大野威研究室ブログ

おもにアメリカの自動車産業、雇用問題、労働問題、労使関係、経済状況について、最近気になったことを不定期で書いています。

中国の地方債発行、昨年比70%増?: 景気テコ入れなるか?

2019年04月27日 | 日記

 中国で景気刺激のため地方債の発行が例年より前倒しでおこなわれるとともに、発行額も昨年より70%多くなることが予想されている。

 フィナンシャルタイムズによれば、2019年第1四半期、中国の地方政府は1790億ドル(20兆円:1ドル=110円)の地方債を発行した(その半数は建設に使途がかぎられたもの)。

 この数年は、全国人民代表会議(全人代)がおこなわれる3月に地方政府の発行枠がきまり、5、6月から実際の発行がはじまっていたが、景気刺激のため今年発行が早まったとみられている。

 またムーディーズは、今年の地方債の発行額は昨年より70%増加して60兆円にたっする可能性が高いとしている。

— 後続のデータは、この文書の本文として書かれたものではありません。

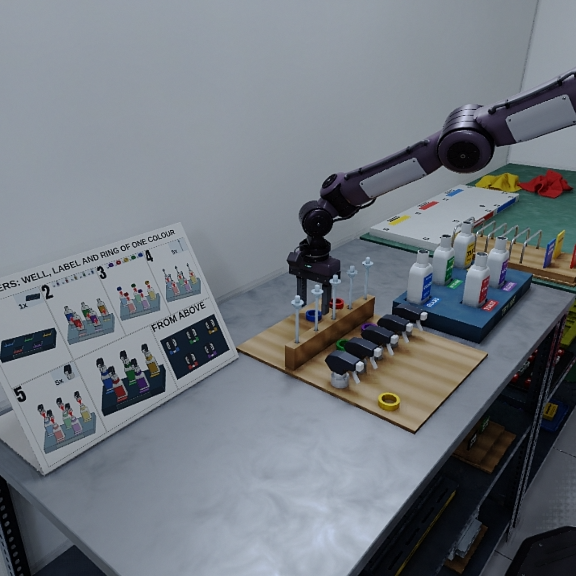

 ただその一方で、FT紙は、地方政府の財政悪化により、地方債で得られた資金の多くが景気刺激でなく債務返済などにつかわれる可能性があるとしている。

 FT紙によると、中国で付加価値税(消費税)の半分は地方政府の税収となっている。しかし、今年、付加価値税の減税(30兆円相当)がおこなわれたため、地方政府は歳入減をよぎなくされている。

 FT紙は、地方債の多くがこうした補填に使われ、実際の景気刺激効果は一般に考えられるほど大きなものにならない可能性があるとしている。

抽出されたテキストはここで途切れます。